English for GraphQL Persisted Queries
Learn the English vocabulary and phrases GraphQL developers use when implementing, discussing, and troubleshooting persisted query strategies.
Persisted queries are a GraphQL optimisation technique that replaces full query strings in requests with short identifiers, reducing payload size and enabling better security and caching. If you work with GraphQL and communicate in English about performance, security, or API design, knowing the vocabulary of persisted queries will help you participate effectively in these conversations.
Key Vocabulary
Persisted query A persisted query is a GraphQL query that has been stored on the server ahead of time and can be referenced by a unique identifier rather than sending the full query text with each request. The client sends only the query ID, not the query string. Example: “We implemented persisted queries to reduce the size of our GraphQL requests from several kilobytes to a few dozen bytes.”
Query allowlist A query allowlist (sometimes called a query safelist or approved query list) is a security measure that restricts the server to accepting only pre-approved persisted queries.

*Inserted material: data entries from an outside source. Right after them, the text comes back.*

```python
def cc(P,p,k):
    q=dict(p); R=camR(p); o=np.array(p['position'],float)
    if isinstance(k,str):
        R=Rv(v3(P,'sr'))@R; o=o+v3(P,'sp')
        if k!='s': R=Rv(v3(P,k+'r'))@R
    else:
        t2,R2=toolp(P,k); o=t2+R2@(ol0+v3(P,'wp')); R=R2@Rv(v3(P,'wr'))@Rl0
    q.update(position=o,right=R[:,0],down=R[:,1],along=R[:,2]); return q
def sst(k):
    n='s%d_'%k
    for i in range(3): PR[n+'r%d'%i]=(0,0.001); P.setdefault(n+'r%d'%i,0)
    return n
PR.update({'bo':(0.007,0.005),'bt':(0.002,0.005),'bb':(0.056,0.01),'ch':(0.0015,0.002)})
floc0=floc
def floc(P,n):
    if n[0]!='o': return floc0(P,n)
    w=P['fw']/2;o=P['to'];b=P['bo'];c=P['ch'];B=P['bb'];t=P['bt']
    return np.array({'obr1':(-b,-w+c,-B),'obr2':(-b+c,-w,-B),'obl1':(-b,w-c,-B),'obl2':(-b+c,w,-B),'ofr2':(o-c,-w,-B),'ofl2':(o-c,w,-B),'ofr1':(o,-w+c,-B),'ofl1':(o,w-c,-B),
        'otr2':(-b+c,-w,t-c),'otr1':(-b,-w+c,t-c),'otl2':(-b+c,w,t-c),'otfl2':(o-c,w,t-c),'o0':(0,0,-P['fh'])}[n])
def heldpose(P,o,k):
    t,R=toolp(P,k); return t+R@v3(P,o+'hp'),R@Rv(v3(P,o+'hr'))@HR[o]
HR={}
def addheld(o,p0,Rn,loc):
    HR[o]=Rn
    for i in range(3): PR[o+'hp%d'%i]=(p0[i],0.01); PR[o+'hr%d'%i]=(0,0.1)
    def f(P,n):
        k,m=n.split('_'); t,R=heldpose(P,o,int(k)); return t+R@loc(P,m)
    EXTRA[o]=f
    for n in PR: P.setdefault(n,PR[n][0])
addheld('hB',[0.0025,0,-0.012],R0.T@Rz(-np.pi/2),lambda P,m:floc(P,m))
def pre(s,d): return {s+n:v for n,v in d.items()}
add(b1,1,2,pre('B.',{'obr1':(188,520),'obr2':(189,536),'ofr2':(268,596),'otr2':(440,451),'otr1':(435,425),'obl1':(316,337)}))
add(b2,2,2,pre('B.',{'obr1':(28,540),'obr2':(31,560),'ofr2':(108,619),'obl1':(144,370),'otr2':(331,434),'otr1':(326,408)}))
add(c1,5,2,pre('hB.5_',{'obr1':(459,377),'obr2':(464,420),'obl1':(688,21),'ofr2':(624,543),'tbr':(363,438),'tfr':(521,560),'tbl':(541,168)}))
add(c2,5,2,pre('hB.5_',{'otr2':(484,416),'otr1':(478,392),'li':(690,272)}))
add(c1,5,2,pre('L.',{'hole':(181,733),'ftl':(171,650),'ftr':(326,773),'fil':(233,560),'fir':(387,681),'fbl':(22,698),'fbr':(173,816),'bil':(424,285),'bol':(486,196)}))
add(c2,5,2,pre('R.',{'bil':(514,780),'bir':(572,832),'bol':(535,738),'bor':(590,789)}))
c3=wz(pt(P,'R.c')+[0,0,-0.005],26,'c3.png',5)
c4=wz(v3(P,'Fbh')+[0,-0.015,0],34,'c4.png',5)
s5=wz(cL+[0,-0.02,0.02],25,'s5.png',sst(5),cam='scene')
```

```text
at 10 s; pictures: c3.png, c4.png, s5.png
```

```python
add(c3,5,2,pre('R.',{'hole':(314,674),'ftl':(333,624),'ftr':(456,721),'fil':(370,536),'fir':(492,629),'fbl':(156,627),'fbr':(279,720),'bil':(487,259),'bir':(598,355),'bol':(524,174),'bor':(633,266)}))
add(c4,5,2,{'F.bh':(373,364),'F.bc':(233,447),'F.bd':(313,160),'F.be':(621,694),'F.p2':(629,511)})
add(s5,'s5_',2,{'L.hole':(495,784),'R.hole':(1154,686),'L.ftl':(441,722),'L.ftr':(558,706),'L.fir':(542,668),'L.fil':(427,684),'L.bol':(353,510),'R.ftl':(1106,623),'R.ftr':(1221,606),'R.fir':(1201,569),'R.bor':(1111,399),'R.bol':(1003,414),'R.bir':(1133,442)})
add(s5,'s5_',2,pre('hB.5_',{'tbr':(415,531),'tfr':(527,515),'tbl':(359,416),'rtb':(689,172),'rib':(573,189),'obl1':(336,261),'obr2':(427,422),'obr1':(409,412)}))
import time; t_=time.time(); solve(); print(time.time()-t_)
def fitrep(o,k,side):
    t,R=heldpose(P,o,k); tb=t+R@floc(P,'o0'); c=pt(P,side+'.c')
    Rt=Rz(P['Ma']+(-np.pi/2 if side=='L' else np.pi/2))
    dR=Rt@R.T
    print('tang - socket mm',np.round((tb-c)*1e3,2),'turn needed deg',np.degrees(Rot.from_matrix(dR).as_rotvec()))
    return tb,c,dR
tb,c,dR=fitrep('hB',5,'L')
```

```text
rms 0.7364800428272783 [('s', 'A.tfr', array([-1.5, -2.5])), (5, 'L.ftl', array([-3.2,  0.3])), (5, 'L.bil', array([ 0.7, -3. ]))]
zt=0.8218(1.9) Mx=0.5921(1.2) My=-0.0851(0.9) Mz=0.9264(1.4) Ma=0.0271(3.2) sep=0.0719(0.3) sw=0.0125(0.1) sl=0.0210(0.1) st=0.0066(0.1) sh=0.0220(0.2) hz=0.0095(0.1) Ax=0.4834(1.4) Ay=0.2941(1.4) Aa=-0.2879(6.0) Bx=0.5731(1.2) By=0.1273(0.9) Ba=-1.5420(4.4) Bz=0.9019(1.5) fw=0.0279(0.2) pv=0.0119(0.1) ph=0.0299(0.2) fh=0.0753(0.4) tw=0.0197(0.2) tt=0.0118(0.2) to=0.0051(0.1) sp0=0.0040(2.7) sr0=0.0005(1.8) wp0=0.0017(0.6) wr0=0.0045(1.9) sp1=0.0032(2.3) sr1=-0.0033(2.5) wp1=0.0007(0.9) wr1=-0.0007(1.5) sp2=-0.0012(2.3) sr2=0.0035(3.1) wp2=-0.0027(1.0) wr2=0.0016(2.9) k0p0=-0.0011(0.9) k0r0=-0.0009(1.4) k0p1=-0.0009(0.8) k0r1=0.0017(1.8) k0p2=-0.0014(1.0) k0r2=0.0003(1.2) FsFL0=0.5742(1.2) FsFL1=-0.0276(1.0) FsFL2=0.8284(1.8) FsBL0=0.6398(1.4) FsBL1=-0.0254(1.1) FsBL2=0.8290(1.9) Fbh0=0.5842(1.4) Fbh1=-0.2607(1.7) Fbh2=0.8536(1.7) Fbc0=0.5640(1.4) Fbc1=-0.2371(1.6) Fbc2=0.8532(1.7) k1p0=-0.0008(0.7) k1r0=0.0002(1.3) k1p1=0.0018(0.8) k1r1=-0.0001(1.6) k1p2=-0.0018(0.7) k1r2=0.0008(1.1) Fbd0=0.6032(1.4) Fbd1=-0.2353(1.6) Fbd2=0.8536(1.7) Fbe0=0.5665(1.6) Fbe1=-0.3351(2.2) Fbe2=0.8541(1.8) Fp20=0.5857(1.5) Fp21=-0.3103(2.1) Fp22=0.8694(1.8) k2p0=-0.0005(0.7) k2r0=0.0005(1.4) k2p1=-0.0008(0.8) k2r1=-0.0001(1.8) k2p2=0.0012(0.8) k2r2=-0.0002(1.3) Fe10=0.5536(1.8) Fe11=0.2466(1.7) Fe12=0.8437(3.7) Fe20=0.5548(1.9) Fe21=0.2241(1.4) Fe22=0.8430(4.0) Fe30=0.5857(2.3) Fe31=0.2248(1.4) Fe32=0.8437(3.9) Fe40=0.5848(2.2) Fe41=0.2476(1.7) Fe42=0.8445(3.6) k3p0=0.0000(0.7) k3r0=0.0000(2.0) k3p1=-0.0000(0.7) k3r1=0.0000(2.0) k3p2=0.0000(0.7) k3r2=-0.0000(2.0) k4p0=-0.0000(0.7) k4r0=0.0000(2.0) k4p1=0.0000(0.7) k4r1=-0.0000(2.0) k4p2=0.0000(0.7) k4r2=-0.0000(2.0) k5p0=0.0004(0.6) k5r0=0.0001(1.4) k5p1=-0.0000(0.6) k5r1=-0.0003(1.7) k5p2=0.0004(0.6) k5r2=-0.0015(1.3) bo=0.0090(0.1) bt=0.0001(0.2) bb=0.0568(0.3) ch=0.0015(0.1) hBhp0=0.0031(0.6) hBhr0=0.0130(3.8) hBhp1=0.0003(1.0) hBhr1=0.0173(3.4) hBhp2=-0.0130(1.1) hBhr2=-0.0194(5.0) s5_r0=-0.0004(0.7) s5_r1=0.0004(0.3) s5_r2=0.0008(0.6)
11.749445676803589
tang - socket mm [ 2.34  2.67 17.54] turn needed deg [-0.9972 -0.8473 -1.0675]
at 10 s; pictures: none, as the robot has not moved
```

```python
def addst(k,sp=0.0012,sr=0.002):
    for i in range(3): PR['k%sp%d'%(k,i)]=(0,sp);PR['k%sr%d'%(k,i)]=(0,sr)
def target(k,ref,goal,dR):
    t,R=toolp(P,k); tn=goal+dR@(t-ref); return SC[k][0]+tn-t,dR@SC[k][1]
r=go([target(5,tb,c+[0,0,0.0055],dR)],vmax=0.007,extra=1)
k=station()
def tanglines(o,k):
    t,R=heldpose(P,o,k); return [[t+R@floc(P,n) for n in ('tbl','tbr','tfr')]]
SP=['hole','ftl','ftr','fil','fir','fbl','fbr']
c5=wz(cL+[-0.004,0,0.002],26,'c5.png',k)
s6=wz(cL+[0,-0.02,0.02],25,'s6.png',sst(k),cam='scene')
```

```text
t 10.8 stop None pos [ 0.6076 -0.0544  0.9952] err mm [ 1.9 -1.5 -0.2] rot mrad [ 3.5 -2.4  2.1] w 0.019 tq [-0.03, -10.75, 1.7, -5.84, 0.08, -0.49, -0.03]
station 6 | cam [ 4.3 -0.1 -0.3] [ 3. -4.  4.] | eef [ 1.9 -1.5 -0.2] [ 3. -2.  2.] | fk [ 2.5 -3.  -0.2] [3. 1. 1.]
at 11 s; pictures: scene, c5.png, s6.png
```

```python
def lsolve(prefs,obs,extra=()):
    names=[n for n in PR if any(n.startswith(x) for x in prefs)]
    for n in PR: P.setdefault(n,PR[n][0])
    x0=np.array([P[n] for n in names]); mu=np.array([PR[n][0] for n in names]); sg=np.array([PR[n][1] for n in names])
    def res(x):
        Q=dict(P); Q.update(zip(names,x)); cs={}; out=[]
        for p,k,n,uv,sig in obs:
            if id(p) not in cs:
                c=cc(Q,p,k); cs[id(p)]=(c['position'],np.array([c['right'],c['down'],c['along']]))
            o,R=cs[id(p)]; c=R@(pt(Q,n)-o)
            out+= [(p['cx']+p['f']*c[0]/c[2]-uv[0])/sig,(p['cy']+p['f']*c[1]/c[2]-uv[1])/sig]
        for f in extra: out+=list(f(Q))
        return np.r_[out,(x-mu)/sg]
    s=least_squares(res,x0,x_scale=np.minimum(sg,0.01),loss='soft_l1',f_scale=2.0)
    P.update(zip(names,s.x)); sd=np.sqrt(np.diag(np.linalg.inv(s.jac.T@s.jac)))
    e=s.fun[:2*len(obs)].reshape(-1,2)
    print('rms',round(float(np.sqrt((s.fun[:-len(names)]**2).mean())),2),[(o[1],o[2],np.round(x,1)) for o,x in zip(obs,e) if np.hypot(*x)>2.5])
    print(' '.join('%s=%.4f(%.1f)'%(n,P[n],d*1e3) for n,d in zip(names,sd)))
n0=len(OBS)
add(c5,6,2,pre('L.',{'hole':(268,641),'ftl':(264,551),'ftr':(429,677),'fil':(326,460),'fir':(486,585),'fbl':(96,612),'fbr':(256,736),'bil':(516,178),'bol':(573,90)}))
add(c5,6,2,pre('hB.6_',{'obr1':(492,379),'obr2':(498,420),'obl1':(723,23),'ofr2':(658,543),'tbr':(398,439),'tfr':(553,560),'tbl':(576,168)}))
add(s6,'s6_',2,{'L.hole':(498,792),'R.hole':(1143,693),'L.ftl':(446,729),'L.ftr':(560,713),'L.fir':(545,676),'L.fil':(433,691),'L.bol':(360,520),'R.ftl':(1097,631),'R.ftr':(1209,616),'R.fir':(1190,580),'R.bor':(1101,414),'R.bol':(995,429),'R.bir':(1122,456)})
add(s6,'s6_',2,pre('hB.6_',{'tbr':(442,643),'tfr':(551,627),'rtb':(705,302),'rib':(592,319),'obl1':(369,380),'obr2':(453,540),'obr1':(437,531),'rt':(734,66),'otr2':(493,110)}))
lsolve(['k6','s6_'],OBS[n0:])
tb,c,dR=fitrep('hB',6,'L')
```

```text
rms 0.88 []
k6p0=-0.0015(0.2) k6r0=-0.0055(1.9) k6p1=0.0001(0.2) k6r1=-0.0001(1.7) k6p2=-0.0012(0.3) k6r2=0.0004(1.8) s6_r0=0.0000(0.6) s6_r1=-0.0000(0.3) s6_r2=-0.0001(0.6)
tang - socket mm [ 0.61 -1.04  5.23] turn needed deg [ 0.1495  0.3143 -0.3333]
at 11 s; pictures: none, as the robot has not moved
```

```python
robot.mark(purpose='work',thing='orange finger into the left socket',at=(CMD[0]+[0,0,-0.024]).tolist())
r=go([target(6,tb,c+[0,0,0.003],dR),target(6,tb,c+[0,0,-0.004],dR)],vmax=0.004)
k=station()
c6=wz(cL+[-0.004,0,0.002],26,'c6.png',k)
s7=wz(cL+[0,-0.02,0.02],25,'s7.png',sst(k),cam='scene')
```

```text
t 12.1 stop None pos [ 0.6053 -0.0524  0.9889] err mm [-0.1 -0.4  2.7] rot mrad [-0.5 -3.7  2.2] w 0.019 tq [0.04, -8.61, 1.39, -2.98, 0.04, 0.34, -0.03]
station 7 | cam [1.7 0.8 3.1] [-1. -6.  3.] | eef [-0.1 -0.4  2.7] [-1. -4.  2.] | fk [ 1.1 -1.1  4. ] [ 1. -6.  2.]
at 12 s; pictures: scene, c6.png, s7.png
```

This prevents clients from sending arbitrary queries, significantly reducing the attack surface. Example: “With the query allowlist in place, any query that hasn’t been registered in advance will be rejected — this protects us against introspection attacks and data exfiltration.”
Automatic persisted queries (APQ) Automatic persisted queries (APQ) is a protocol where the client first tries to send a query by its hash. If the server doesn’t recognise the hash, it responds with an error, and the client resends the full query. The server then caches it for future requests. Example: “We use Apollo’s automatic persisted queries feature — on the first request, the full query is sent and cached. On subsequent requests, only the hash is sent.”
Query hashing Query hashing is the process of generating a cryptographic hash (typically SHA-256) of a query string to produce a stable, fixed-length identifier. The hash is deterministic — the same query always produces the same hash. Example: “We hash our queries at build time using SHA-256 and register them with the server as part of the deployment process.”
CDN caching One of the benefits of persisted queries is that GET requests (with query IDs as URL parameters) can be cached at the CDN level, since the query is identified by a stable hash in the URL rather than a variable request body. Example: “Switching to persisted queries allowed us to cache our most common queries at the CDN level, which reduced origin load by 60%.”
Common Scenarios Where This Language Is Used
In a performance optimisation discussion: “Our GraphQL requests are large because we’re sending full query strings. If we implement persisted queries, we can replace those strings with short hashes and enable CDN caching for read-heavy queries. I estimate this could reduce our API payload size by 80%.”
In a security review: “One concern with our public GraphQL API is that clients can send arbitrary queries, including deep introspection queries that could expose our schema structure. Implementing a query allowlist would restrict the API to accepting only the queries our frontend actually needs.”
In a code review: “I see we’re using automatic persisted queries here. Could you make sure the query hash is generated at build time rather than at runtime? That way, we can register all queries as part of the CI pipeline and catch any unregistered queries before they reach production.”
Useful Phrases for Persisted Query Discussions
- “Persisted queries reduce the request payload significantly — instead of a full query string, we send only the hash.”
- “The query allowlist ensures that only our pre-approved queries can be executed against the API.”
- “We register new queries as part of the build process, so the server always has the latest versions.”
- “APQ works transparently — the client handles the fallback automatically if the server doesn’t recognise the hash.”
- “With persisted queries, we can use GET requests instead of POST, which enables CDN caching.”
- “The hash is computed from the normalised query string, so whitespace and comment differences don’t affect it.”
- “If a query is modified, a new hash is generated and the old one becomes invalid.”
- “We use this Apollo plugin to generate the persisted query manifest at build time.”
- “The server checks the incoming hash against the registered query store and returns an error for unknown queries.”
- “Persisted queries are particularly valuable for mobile clients where bandwidth is limited.”
Comparing Persisted Query Strategies
There are two main approaches to persisted queries, and knowing how to compare them in English will help you in design discussions:
Pre-registered (compile-time): Queries are hashed and registered with the server during the build process. This provides the strongest security — no unregistered queries can ever reach the server — but requires a coordinated deployment.
Automatic persisted queries (runtime): Queries are cached on first use. This is simpler to implement and requires no coordination between deployments, but does not provide the security benefit of a strict allowlist.
Use this framing: “Pre-registered persisted queries offer better security but require tighter coordination between the client and server deployments. APQ is more flexible and easier to adopt incrementally, but doesn’t give us allowlist enforcement.”
Practice Suggestion
Write a brief technical proposal (200-250 words) in English recommending the adoption of persisted queries for a fictional GraphQL API used by a mobile application. Explain the problem you are solving, your proposed approach (pre-registered or APQ), the expected benefits, and any trade-offs or migration steps. Use at least four terms from this post and focus on making the proposal persuasive and concrete.